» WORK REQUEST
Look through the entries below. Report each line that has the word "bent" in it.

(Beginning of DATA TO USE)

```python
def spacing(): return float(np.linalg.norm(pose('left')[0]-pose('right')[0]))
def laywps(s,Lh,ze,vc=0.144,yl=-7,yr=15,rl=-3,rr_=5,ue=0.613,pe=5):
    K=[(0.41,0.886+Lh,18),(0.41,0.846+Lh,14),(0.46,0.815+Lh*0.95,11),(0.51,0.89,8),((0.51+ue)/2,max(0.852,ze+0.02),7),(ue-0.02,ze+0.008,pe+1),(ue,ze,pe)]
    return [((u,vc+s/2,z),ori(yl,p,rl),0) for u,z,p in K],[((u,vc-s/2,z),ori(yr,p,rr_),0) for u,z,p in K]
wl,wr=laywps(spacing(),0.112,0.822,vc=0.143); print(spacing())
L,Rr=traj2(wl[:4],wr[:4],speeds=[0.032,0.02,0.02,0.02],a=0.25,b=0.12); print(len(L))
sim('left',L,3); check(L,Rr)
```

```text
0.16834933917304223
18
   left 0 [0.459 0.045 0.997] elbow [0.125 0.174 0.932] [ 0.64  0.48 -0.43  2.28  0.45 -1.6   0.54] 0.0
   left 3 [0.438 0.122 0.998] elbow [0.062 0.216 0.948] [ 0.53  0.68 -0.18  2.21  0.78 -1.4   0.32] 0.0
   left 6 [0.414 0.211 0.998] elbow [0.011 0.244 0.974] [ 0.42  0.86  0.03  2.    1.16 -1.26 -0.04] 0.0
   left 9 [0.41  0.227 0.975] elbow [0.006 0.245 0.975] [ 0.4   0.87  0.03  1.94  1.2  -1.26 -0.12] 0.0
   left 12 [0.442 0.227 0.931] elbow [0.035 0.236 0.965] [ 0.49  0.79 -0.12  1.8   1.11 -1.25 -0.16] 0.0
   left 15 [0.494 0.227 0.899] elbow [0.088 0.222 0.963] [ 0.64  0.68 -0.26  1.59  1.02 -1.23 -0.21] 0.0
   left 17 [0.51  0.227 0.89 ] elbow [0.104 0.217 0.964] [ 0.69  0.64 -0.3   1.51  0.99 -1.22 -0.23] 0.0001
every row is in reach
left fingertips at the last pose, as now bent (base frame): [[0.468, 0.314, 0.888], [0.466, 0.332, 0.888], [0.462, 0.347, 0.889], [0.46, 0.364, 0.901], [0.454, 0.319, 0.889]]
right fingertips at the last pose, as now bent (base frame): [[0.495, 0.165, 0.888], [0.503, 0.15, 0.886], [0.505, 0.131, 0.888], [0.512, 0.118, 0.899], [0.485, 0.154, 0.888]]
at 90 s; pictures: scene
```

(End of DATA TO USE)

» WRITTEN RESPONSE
left fingertips at the last pose, as now bent (base frame): [[0.468, 0.314, 0.888], [0.466, 0.332, 0.888], [0.462, 0.347, 0.889], [0.46, 0.364, 0.901], [0.454, 0.319, 0.889]]
right fingertips at the last pose, as now bent (base frame): [[0.495, 0.165, 0.888], [0.503, 0.15, 0.886], [0.505, 0.131, 0.888], [0.512, 0.118, 0.899], [0.485, 0.154, 0.888]]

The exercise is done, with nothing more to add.